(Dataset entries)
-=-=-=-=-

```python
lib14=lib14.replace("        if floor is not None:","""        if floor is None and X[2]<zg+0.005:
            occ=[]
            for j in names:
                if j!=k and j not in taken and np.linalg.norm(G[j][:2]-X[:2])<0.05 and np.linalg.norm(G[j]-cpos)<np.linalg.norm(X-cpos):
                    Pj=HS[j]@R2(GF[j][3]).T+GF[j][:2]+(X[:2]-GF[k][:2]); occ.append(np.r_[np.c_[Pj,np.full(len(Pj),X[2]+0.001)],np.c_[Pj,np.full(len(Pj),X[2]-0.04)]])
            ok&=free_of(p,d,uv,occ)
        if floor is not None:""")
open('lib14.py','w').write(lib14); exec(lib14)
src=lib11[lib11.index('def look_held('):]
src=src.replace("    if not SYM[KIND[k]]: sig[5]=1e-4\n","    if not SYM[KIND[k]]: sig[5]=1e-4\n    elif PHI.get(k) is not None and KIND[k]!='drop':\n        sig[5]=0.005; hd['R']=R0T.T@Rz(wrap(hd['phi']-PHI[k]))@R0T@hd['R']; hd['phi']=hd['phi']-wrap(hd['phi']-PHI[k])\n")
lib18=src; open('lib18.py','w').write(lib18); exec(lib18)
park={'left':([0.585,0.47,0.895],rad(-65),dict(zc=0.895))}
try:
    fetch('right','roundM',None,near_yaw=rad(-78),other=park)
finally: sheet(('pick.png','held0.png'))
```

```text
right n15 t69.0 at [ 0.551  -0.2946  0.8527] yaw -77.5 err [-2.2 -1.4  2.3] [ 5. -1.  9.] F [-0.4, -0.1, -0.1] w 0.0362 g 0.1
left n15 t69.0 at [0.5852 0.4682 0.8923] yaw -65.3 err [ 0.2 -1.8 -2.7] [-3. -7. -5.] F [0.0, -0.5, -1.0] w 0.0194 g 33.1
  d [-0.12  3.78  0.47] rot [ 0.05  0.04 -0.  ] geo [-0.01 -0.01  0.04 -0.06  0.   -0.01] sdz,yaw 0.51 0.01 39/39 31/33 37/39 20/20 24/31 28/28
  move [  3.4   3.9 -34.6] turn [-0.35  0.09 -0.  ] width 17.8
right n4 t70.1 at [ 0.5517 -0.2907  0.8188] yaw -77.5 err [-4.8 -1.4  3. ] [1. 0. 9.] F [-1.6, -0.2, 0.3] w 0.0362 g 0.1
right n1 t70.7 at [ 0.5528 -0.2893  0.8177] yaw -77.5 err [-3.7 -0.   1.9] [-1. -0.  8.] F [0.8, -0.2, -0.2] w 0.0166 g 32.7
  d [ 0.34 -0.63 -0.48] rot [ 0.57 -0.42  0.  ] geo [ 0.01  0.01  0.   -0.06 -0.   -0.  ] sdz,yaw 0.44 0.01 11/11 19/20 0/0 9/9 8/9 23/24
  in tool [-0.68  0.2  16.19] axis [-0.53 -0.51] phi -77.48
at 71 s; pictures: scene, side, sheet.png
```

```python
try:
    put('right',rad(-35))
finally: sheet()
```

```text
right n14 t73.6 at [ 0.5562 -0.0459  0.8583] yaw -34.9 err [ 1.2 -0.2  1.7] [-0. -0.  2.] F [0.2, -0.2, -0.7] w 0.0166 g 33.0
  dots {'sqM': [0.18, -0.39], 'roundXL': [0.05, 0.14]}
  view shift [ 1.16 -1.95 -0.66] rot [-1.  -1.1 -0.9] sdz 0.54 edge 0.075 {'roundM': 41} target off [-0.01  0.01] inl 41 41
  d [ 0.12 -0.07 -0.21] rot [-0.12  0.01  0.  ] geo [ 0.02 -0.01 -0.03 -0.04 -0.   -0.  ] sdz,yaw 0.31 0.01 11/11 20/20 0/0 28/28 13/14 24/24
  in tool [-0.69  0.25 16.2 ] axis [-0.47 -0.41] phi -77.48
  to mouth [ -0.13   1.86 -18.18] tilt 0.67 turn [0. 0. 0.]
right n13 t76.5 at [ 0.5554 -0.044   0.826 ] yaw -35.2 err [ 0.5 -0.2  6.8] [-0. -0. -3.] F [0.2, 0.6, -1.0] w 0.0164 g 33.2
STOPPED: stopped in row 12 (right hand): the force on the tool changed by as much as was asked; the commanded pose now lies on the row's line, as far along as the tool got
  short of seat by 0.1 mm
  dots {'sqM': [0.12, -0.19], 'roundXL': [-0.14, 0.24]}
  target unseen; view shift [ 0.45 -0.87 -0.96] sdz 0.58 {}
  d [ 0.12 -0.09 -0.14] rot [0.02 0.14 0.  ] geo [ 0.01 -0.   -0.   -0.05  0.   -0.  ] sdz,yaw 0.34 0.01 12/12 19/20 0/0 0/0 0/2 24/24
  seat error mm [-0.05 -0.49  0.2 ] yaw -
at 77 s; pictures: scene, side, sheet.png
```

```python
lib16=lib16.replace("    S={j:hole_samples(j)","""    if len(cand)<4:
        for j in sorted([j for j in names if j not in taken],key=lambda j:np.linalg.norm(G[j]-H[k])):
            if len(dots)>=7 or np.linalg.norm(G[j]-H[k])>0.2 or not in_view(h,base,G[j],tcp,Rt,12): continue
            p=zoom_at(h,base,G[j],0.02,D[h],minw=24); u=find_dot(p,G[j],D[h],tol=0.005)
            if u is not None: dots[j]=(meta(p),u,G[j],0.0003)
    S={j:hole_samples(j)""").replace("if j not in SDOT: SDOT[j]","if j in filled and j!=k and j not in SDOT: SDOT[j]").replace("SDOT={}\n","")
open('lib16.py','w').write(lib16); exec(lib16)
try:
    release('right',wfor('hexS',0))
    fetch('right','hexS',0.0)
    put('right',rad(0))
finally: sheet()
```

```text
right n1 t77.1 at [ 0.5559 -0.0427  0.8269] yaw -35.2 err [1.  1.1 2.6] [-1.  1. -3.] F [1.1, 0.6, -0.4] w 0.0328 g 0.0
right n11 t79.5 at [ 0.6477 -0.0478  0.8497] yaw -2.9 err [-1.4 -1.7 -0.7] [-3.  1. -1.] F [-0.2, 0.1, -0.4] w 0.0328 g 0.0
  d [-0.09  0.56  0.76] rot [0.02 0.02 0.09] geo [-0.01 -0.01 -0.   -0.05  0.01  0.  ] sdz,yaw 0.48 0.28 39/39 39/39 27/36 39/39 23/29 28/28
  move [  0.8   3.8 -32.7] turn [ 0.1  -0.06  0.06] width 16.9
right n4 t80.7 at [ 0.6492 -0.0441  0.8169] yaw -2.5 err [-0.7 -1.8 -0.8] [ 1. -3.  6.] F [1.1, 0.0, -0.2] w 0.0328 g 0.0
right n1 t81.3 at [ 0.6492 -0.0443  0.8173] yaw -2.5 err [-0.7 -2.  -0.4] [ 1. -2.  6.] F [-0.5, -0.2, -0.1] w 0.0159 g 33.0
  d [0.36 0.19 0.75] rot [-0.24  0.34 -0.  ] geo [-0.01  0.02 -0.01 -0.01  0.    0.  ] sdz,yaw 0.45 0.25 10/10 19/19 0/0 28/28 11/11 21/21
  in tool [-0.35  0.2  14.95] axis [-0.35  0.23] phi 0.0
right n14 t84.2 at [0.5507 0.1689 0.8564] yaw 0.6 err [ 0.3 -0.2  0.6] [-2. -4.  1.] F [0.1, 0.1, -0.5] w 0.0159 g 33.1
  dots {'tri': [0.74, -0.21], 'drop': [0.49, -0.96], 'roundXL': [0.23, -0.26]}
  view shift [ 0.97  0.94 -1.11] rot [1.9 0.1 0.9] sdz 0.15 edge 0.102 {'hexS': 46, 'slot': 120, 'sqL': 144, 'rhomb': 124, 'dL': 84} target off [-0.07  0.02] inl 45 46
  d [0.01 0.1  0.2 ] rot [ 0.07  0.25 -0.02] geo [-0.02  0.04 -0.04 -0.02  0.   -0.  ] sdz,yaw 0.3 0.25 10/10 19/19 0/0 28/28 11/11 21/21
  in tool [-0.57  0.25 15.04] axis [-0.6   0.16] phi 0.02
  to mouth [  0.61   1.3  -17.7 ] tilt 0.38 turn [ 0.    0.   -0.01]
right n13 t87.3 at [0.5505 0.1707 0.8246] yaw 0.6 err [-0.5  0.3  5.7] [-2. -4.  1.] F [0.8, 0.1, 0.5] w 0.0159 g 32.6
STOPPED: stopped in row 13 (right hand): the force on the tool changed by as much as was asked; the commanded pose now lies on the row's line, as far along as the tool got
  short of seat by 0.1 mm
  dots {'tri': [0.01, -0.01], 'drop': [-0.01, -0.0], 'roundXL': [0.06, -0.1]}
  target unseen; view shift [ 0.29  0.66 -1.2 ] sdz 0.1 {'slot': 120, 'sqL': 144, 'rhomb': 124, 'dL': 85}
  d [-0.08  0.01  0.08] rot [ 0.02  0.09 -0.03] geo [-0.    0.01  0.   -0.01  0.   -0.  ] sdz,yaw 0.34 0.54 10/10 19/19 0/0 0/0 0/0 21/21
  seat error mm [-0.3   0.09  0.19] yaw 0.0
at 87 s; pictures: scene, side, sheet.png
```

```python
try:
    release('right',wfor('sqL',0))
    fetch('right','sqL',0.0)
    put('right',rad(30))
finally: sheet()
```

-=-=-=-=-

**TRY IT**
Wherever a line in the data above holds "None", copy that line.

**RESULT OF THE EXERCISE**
lib14=lib14.replace("        if floor is not None:","""        if floor is None and X[2]<zg+0.005:
        if floor is not None:""")
src=src.replace("    if not SYM[KIND[k]]: sig[5]=1e-4\n","    if not SYM[KIND[k]]: sig[5]=1e-4\n    elif PHI.get(k) is not None and KIND[k]!='drop':\n        sig[5]=0.005; hd['R']=R0T.T@Rz(wrap(hd['phi']-PHI[k]))@R0T@hd['R']; hd['phi']=hd['phi']-wrap(hd['phi']-PHI[k])\n")
    fetch('right','roundM',None,near_yaw=rad(-78),other=park)
            if u is not None: dots[j]=(meta(p),u,G[j],0.0003)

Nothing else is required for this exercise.